Dans ma pratique artistique comme dans celle d’ergothérapeute en psychiatrie, je m’intéresse à la nature de la psyché humaine et à son langage symbolique. Par le biais de mises en scène, je tente de mettre en place des interactions mystérieuses qui évoquent certaines réalités psychiques méconnues ou rebutantes : l’inconscient, les défenses, les relations de pouvoir, la violence, le rapport avec la transcendance et les archétypes pour ne nommer que celles-là.
Mon travail artistique est multidisciplinaire (dessin, photo, sculpture, vidéo) mais l’image est le point central de ma pratique. Pour arriver à créer l’univers onirique me permettant de développer mon propos, j’utilise un vaste registre iconographique (p.ex. images provenant de l’histoire de l’art, de l’alchimie, des arts décoratifs, des dessins d’enfants). Je procède par collage, juxtaposition ou assemblage afin d’organiser les images dans un tout qui évoque des contenus inconscients. Dans mon rôle de thérapeute, je tentais d’être totalement disponible aux productions psychiques de mes patients afin que nous les regardions ensemble. Comme artiste, j’agis telle une chamane : réceptive sensoriellement et cognitivement, je deviens un canal que les images traversent avant de prendre forme.
Ma recherche visuelle et conceptuelle est soutenue par des concepts théoriques issus des domaines de la psychologie et des sciences des religions par des auteurs tels que C.G. Jung et Mircea Eliade. Mon travail est alimenté formellement par la recherche de nombreux artistes tels que Marcel Dzama , David Altmejd, David Lafrance et certains artistes bruts comme Henry Darger et Pudlo Pudlat.
Je débute généralement la construction de mes images à partir d’éléments photographiques ou dessinés consignés dans des cartables (p.ex. personnages, objets, paysages) et faisant partie d’une sorte d’encyclopédie idiosyncrasique. Ces éléments deviennent ensuite acteurs de mises en scène se déroulant dans un espace où les notions de perspectives sont délibérément faussées. Les tensions créées par les interactions entre les différents symboles, leur répétition et leur juxtaposition construisent une trame narrative dont le sens doit lentement être décrypté. L’ambigüité narrative, symbolique et perceptuelle présente dans mes créations offre une certaine résistance à l’interprétation. Celle-ci demande un travail d’association et de reconstruction, travail familier à qui souhaite explorer les confins de la psyché humaine et qui est aussi celui du spectateur. En ce sens, les images et sculptures que je produis se veulent médiateurs entre des réalités indicibles (l’inconscient, les archétypes, le sacré) et la personne qui regarde. Par cette interaction particulière, je souhaite amener le spectateur à se coltiner à ces réalités.

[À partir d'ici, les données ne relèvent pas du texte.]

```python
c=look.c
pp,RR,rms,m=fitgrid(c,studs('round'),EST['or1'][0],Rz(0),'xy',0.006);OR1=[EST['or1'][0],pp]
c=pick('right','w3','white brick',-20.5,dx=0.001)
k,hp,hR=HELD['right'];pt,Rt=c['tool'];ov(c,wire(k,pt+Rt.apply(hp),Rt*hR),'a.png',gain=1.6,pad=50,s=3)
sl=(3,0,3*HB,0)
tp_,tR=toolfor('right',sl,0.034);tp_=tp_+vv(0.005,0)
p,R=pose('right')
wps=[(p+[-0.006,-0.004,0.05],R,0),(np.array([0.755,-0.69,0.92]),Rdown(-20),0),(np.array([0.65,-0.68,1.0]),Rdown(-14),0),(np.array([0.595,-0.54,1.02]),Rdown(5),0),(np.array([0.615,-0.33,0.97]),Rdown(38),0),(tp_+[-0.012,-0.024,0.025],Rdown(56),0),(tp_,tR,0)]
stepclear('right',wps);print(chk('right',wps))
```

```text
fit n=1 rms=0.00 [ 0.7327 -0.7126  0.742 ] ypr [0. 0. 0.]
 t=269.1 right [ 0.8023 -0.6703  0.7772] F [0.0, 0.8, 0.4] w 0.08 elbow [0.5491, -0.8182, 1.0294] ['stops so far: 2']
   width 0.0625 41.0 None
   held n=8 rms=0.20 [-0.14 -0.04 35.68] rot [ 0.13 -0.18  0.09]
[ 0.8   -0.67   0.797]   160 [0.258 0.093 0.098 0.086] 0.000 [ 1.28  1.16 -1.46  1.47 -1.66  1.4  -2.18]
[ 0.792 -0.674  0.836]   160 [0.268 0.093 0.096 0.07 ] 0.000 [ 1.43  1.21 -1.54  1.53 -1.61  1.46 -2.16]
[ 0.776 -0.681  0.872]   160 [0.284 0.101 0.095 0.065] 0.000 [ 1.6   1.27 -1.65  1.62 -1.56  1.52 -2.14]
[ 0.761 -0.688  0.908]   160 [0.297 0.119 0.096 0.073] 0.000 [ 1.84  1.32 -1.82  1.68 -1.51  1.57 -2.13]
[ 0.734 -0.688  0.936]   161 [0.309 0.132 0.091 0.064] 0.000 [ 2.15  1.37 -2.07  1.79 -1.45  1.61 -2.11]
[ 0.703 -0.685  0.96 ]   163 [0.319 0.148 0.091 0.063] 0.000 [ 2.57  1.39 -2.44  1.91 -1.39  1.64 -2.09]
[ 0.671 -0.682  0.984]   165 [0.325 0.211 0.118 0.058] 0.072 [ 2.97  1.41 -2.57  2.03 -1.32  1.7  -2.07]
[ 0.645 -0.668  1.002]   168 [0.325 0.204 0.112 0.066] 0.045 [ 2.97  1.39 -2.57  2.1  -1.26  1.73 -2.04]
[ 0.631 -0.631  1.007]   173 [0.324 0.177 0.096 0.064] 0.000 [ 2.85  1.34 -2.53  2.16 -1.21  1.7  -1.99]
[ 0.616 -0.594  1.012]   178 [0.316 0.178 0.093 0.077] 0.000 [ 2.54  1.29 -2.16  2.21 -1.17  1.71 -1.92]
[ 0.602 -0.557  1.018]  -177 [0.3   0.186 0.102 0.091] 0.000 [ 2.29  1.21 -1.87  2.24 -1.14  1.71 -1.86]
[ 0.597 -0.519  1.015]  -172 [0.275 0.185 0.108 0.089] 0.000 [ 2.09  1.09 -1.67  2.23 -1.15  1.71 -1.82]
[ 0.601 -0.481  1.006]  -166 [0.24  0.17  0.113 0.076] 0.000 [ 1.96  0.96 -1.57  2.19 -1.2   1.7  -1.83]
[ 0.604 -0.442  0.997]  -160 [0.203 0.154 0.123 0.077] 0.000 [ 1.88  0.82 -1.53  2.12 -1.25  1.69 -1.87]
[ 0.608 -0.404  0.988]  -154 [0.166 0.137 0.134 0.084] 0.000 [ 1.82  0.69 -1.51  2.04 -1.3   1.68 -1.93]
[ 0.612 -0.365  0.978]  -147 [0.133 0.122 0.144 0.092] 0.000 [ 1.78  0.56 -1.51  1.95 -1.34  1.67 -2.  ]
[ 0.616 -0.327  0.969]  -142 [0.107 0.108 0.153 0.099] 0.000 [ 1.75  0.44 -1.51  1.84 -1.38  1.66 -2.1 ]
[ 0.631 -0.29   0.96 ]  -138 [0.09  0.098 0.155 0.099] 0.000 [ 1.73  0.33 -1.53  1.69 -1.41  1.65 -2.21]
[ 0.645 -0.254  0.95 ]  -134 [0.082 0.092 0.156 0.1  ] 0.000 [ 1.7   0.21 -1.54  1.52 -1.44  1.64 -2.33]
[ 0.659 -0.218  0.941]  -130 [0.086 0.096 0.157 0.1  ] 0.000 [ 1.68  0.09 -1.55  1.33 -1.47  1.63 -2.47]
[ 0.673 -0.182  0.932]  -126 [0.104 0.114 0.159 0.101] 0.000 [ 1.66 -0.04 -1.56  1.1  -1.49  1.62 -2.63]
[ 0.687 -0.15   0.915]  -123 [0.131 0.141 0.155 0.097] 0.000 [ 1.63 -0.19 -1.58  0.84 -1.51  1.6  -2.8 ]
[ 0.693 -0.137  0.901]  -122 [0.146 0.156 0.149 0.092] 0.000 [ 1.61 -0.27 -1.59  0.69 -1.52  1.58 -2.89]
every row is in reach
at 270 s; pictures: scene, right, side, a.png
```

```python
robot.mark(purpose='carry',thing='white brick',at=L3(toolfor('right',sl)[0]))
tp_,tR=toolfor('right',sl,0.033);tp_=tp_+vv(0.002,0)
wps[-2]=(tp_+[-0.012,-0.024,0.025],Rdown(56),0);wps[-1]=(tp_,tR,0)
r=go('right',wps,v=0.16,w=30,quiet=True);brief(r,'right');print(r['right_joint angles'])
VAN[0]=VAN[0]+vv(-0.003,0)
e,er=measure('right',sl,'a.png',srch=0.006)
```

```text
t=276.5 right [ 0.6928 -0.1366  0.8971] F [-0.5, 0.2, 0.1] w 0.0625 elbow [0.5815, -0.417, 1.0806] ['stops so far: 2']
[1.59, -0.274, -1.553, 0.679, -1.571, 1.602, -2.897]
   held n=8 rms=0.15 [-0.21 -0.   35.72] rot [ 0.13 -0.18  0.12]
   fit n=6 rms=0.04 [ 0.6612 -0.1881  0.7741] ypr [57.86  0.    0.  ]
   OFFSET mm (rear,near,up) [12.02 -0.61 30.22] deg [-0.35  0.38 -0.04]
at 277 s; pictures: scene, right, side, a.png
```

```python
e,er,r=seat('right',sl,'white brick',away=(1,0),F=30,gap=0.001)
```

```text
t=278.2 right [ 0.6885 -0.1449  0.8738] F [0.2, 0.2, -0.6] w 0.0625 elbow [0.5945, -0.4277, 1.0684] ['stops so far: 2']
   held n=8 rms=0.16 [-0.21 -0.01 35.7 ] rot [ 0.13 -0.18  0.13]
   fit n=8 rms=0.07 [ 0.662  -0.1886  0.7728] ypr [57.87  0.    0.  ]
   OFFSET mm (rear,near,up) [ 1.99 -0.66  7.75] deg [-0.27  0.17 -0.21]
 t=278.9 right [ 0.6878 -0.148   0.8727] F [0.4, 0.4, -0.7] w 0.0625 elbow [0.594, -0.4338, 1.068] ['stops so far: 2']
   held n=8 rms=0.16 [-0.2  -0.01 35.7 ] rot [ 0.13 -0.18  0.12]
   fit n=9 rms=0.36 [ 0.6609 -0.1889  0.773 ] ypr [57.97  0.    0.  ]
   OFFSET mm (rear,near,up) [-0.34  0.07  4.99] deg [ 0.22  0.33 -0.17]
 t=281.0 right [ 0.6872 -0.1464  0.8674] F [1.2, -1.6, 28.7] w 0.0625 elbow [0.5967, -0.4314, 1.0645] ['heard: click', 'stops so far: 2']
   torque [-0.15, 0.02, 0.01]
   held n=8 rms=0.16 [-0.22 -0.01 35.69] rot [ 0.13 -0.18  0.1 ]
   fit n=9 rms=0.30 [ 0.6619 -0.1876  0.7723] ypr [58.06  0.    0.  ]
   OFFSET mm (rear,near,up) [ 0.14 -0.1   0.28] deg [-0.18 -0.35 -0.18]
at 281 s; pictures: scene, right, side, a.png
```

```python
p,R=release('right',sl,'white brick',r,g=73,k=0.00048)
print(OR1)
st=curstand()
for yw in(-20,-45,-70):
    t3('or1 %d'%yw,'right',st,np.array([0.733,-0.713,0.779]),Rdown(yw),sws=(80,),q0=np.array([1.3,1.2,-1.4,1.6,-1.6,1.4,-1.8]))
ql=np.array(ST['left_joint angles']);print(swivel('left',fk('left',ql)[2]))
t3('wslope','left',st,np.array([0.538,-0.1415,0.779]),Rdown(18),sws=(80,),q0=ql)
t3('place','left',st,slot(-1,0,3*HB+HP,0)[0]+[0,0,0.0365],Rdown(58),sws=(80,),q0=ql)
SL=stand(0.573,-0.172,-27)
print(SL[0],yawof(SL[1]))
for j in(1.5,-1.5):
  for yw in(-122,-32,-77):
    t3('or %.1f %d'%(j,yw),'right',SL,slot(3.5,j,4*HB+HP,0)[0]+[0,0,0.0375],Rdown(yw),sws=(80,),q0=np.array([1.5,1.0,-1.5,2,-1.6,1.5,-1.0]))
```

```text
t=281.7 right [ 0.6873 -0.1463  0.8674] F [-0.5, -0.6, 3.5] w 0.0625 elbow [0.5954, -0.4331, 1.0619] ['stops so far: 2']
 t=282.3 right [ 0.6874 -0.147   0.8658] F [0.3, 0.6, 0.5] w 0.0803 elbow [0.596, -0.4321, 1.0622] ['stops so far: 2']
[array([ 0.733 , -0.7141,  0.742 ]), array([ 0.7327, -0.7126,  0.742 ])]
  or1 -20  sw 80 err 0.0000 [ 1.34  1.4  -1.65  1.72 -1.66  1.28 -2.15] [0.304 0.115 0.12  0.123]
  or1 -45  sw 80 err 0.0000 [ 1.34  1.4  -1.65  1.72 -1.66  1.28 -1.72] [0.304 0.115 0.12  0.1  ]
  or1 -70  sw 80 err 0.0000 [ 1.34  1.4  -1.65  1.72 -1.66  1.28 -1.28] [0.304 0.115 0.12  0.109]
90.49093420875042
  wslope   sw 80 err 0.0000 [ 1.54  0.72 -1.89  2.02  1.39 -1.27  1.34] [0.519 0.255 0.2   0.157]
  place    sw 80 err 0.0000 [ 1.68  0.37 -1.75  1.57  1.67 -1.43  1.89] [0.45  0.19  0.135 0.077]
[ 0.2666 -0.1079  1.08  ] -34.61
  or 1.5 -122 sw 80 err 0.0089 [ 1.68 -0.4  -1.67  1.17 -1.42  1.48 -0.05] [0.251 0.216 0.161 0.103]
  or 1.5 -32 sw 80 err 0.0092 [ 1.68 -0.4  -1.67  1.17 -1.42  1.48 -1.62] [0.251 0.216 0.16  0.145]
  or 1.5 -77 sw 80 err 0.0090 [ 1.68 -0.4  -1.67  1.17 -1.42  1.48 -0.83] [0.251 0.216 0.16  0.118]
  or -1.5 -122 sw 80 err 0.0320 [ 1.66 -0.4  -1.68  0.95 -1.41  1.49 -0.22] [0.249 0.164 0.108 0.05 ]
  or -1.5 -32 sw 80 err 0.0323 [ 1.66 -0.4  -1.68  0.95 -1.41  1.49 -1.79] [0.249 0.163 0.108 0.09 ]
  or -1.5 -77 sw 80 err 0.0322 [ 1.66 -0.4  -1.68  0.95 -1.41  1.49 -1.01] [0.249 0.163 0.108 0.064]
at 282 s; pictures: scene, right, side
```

Mon travail récent s’attarde davantage à développer une articulation entre mon univers graphique et sa mise en espace et/ou en mouvement. Pour arriver à amorcer ce glissement, j’emprunte aux jeux et jouets d’enfants certaines caractéristiques, mécanismes ou mode d’emploi. Ces jeux (boîtes à surprise, mobiles, jeux de papier, maquettes) permettent la manipulation et le mouvement des éléments visuels ainsi que leur déploiement dans l’espace. Ils sont aussi un moyen d’activer un monde imaginaire et symbolique issus de l’enfance et donc plus près de contenus inconscients. Par exemple, par réappropriation des principes constituant la maison de poupée ou la maquette de papier, je crée de nombreux décors et personnages de carton que je manipule et dispose sur un fond noir. Je joue alors avec les personnages-symboles afin de créer une narration dont je pressens le sens sans en détenir toutes les clés. L’usage de la photographie, par sa mise à distance, ajoute quant à elle une couche d’ambiguïté perceptuelle qui n’était pas possible dans une forme simplement graphique.
Catherine Bond vit et travaille à Montréal depuis 2000. Elle obtient un baccalauréat en arts visuels et médiatiques de l’Université du Québec à Montréal en 2005. Diplômée de l’université de Montréal au baccalauréat en ergothérapie en 2008, elle partage son temps entre sa pratique artistique, sa pratique professionnelle en psychiatrie et sa vie de famille auprès d’un enfant à besoins particuliers. Elle est actuellement candidate au programme de maîtrise en Arts visuels et médiatiques de l’UQÀM.